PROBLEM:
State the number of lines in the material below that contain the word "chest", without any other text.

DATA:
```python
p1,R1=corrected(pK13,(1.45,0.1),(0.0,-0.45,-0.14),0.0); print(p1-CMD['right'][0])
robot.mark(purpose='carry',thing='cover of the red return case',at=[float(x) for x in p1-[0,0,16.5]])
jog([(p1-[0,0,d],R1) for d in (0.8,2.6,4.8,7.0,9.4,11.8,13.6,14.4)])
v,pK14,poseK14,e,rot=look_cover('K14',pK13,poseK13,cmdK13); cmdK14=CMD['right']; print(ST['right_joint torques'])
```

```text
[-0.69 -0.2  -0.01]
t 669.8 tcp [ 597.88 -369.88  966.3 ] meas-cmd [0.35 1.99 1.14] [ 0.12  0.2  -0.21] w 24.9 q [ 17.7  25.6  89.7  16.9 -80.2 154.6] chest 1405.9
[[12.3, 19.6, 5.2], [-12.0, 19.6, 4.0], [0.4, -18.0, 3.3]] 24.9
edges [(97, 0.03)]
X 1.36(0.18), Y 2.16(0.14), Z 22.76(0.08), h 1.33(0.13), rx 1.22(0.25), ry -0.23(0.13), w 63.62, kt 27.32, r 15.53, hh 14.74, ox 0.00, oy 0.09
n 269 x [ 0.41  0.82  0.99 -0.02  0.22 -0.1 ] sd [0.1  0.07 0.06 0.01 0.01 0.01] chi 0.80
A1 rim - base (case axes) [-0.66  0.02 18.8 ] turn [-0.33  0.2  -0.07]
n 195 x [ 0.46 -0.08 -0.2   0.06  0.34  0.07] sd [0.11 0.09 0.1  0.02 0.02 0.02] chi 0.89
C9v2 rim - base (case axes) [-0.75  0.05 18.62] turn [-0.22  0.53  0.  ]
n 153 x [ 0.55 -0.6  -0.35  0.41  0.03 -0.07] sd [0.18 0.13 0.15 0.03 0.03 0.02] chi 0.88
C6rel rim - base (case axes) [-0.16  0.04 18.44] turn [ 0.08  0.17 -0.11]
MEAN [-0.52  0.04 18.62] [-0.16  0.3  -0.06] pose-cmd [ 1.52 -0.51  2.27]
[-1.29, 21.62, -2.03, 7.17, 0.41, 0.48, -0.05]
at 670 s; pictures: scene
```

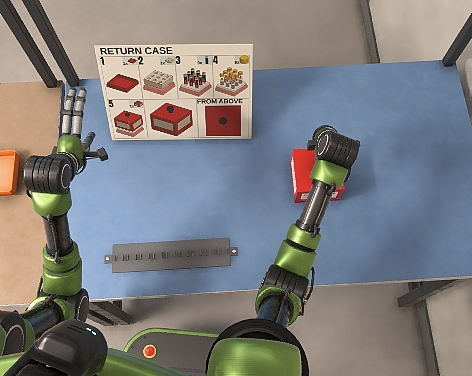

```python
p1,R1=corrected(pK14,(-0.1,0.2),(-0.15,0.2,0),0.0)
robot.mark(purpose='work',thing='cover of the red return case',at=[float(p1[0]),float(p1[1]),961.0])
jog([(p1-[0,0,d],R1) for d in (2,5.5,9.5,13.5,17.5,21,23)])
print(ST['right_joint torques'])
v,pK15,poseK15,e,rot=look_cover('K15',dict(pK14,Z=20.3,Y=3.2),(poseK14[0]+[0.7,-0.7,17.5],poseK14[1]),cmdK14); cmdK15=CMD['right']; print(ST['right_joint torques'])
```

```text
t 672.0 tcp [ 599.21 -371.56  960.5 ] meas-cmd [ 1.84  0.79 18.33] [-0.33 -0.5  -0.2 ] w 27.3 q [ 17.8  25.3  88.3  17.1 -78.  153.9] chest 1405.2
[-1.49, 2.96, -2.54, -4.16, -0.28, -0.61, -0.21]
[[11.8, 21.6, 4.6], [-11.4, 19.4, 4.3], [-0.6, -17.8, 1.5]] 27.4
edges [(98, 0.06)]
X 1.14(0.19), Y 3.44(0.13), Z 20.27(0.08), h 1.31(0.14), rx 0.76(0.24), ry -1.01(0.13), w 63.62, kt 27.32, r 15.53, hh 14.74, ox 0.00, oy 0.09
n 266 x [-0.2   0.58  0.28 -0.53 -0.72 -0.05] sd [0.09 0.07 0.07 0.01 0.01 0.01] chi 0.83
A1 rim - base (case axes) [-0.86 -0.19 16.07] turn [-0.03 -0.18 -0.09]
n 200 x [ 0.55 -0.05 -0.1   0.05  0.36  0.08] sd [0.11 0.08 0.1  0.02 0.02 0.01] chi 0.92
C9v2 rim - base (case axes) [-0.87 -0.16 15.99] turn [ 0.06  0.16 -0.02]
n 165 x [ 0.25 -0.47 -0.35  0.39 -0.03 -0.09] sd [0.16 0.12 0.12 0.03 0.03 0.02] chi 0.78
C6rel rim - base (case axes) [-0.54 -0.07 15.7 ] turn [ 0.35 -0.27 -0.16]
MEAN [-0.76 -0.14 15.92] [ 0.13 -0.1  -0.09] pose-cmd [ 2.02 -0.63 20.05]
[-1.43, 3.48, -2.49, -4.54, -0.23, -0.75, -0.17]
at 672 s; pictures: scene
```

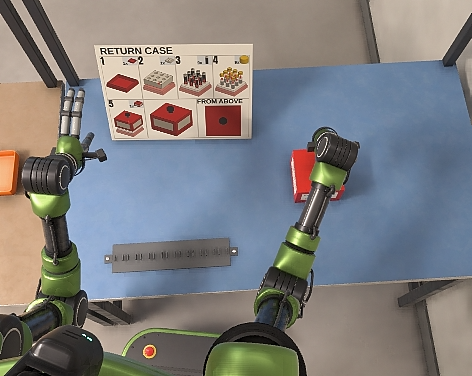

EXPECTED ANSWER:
2